21 August 2007

The Heartenin' of the Wall Street Jingo

This is a very heartening story from the Olympian, the daily newspaper in Washington's state capital:

U.S. Rep. Brian Baird said Thursday that his recent trip to Iraq convinced him the military needs more time in the region, and that a hasty pullout would cause chaos that helps Iran and harms U.S. security.

"I believe that the decision to invade Iraq and the post-invasion management of that country were among the largest foreign-policy mistakes in the history of our nation. I voted against them, and I still think they were the right votes," Baird said in a telephone interview from Washington, D.C.

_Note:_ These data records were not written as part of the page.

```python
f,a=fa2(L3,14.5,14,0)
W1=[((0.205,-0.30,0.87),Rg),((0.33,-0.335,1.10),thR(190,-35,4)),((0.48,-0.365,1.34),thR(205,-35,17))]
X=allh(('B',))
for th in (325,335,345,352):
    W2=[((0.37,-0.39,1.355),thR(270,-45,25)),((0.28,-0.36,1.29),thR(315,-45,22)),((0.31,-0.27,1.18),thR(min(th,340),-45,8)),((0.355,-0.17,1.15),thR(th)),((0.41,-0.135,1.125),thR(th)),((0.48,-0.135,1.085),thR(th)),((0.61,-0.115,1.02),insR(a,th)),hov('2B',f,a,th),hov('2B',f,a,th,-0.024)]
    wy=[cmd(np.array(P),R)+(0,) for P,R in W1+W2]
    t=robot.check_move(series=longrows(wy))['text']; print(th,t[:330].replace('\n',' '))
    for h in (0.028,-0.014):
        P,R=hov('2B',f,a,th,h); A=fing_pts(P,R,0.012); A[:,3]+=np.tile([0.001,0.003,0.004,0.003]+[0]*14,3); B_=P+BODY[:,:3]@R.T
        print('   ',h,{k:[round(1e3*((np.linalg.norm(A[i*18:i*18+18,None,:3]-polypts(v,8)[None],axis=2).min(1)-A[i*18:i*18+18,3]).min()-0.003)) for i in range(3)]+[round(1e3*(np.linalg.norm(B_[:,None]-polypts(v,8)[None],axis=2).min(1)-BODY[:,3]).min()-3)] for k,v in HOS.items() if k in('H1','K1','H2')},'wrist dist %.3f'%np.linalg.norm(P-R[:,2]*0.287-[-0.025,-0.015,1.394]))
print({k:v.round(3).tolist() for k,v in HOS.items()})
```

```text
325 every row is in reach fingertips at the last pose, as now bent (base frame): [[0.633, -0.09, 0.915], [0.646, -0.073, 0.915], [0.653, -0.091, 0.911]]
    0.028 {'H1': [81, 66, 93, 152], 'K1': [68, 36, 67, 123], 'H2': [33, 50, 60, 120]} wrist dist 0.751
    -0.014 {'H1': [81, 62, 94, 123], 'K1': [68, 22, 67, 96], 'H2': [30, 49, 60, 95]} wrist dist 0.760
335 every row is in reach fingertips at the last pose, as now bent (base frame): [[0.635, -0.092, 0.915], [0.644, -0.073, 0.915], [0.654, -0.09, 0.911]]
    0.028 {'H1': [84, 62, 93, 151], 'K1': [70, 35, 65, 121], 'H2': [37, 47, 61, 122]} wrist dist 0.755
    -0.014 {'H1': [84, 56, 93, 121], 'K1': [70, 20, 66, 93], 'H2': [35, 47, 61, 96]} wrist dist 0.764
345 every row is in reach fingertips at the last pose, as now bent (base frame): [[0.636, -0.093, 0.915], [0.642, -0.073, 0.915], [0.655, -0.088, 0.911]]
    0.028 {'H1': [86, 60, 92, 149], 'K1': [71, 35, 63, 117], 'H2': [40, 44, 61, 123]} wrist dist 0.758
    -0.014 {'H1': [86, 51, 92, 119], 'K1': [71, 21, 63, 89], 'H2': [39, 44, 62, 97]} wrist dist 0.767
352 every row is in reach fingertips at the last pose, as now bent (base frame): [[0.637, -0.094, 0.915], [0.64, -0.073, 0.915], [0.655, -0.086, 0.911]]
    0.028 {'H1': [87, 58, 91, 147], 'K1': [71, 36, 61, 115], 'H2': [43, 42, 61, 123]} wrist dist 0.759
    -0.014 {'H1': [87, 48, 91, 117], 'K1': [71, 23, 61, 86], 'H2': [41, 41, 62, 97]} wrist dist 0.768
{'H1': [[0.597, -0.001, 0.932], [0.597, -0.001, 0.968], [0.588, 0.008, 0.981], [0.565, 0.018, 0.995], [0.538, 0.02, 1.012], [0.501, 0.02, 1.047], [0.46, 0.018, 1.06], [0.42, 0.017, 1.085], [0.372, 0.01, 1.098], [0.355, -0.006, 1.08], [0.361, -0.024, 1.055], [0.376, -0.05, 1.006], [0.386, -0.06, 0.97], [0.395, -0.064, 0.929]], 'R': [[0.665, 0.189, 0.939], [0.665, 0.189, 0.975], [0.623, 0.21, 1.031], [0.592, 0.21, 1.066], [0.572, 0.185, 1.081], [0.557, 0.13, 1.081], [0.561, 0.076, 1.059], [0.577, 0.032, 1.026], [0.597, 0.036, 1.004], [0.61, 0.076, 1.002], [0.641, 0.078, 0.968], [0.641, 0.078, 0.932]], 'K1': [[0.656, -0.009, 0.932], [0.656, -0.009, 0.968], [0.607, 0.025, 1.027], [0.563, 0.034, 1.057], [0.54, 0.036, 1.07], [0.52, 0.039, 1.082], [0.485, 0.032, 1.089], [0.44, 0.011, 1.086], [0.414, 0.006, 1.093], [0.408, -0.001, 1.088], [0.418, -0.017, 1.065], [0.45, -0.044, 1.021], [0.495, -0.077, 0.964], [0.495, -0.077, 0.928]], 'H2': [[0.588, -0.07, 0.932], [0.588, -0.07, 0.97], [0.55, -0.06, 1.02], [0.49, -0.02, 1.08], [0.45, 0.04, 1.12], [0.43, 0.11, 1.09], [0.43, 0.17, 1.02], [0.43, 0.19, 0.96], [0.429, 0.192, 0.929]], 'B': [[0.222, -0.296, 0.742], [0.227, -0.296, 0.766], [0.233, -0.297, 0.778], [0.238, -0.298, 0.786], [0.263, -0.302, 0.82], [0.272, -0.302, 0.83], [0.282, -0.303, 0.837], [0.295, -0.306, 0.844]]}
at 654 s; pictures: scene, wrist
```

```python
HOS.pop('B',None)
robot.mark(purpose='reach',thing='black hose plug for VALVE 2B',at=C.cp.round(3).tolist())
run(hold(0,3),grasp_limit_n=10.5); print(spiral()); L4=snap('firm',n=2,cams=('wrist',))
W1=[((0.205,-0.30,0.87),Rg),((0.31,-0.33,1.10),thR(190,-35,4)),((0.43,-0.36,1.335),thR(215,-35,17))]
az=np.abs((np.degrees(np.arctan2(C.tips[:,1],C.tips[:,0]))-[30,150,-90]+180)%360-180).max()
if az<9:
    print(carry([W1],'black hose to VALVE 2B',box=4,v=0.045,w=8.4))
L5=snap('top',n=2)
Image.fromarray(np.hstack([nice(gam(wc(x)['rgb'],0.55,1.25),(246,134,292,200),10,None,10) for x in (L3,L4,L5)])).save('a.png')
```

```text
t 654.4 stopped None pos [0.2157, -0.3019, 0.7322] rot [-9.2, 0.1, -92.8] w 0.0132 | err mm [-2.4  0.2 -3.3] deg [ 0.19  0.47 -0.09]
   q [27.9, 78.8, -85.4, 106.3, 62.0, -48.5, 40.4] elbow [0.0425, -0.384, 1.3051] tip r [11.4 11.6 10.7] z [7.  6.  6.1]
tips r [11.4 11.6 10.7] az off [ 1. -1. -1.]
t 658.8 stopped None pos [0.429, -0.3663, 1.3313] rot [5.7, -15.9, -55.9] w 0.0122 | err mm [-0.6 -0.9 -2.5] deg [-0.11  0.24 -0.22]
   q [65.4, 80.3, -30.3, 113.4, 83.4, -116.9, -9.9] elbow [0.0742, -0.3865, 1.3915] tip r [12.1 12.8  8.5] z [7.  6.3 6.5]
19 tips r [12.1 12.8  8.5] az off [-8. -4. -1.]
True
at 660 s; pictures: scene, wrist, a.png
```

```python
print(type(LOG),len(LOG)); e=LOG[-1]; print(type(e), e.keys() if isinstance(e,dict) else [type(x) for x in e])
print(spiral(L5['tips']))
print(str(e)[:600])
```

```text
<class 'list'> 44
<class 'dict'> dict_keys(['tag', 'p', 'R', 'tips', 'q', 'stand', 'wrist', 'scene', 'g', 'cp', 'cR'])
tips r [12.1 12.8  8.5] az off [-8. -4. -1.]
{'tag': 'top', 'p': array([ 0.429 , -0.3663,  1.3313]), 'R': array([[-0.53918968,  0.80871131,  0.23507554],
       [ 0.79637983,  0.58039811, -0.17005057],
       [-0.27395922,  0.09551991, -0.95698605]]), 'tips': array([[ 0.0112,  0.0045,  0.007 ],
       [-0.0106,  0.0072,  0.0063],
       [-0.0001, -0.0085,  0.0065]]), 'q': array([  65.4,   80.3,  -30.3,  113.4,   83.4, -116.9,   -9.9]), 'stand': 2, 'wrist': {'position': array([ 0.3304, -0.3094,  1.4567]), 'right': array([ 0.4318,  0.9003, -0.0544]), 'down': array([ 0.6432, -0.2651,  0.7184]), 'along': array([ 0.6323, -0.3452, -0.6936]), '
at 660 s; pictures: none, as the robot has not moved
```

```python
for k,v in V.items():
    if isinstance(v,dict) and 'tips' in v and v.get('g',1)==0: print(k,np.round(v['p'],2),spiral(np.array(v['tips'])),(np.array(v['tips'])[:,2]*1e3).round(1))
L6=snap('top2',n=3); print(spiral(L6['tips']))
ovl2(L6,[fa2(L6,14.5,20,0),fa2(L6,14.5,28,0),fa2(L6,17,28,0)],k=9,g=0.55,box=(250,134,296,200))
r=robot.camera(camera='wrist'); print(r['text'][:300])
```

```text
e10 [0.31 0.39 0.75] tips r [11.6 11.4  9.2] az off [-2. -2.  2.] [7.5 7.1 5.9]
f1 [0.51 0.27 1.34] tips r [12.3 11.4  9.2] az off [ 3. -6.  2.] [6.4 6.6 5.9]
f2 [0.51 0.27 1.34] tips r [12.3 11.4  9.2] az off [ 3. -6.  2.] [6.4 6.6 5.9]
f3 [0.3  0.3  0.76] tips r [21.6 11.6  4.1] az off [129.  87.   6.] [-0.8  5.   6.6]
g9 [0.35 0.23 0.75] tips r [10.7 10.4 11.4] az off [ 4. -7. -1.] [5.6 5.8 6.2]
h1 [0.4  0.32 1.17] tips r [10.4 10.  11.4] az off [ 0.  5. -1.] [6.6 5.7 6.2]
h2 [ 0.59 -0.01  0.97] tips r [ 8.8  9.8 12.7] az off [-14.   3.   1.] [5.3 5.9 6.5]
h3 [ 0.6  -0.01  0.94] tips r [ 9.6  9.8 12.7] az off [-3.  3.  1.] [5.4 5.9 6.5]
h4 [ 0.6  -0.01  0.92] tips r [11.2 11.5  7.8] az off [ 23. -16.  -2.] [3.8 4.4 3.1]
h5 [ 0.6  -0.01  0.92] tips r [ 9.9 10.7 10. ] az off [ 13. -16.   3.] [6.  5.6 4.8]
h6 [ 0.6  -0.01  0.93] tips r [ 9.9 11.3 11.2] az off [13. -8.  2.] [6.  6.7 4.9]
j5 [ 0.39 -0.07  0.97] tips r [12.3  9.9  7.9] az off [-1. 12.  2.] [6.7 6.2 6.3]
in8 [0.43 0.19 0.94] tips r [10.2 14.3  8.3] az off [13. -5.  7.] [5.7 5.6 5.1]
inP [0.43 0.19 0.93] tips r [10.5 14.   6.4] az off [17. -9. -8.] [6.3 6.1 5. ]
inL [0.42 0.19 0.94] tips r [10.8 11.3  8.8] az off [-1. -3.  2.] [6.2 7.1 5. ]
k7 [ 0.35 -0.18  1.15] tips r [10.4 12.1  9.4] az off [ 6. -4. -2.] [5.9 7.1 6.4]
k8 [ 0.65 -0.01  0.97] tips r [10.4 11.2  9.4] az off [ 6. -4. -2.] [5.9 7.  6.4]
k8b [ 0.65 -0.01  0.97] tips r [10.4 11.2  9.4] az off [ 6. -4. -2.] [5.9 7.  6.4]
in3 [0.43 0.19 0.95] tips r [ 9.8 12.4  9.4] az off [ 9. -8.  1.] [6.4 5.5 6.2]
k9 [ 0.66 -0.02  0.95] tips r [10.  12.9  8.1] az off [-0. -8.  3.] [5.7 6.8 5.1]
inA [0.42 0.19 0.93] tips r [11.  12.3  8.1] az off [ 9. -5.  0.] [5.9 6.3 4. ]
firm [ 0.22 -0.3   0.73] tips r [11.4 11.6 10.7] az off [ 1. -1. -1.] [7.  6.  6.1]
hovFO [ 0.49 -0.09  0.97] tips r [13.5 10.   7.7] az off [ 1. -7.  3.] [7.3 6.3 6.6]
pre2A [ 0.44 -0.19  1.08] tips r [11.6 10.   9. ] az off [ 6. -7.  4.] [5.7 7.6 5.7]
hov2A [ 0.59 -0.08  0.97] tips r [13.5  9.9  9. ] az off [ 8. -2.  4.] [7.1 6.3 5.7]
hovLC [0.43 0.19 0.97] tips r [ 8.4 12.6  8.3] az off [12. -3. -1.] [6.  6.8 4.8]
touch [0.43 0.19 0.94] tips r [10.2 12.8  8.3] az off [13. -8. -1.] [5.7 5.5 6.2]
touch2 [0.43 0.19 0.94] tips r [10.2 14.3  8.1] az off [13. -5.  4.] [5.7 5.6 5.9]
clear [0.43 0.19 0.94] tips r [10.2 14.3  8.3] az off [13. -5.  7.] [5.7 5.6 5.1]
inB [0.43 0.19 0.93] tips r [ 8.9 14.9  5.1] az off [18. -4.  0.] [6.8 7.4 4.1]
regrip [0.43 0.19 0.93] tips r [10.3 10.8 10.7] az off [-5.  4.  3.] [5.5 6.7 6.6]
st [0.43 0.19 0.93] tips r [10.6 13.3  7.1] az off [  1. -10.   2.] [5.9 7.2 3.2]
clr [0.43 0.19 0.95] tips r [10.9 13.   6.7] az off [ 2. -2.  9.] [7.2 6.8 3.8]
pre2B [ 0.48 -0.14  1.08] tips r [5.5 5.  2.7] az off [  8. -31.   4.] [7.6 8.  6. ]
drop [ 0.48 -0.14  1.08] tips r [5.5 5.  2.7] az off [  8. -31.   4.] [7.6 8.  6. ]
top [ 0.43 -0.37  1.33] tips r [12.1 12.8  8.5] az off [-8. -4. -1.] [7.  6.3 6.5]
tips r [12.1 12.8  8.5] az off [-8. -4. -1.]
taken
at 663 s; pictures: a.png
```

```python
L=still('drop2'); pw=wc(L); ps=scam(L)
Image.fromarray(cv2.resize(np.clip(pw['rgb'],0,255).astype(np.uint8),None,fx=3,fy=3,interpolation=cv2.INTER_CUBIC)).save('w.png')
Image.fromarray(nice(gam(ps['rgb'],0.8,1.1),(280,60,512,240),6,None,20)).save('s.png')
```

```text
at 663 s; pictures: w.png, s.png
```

"But we're on the ground now. We have a responsibility to the Iraqi people and a strategic interest in making this work." . . .

Baird said he would not say this if he didn't believe two things:

• "One, I think we're making real progress."

• "Secondly, I think the consequences of pulling back precipitously would be potentially catastrophic for the Iraqi people themselves, to whom we have a tremendous responsibility . . . and in the long run chaotic for the region as a whole and for our own security."


The distinction Baird makes is a crucial one, and one that war opponents usually elide. Whether Congress made a mistake in authorizing Iraq's liberation is a separate question from what to do now. Yet war opponents act as if favoring a precipitous withdrawal logically and necessarily follows from regretting the decision to liberate.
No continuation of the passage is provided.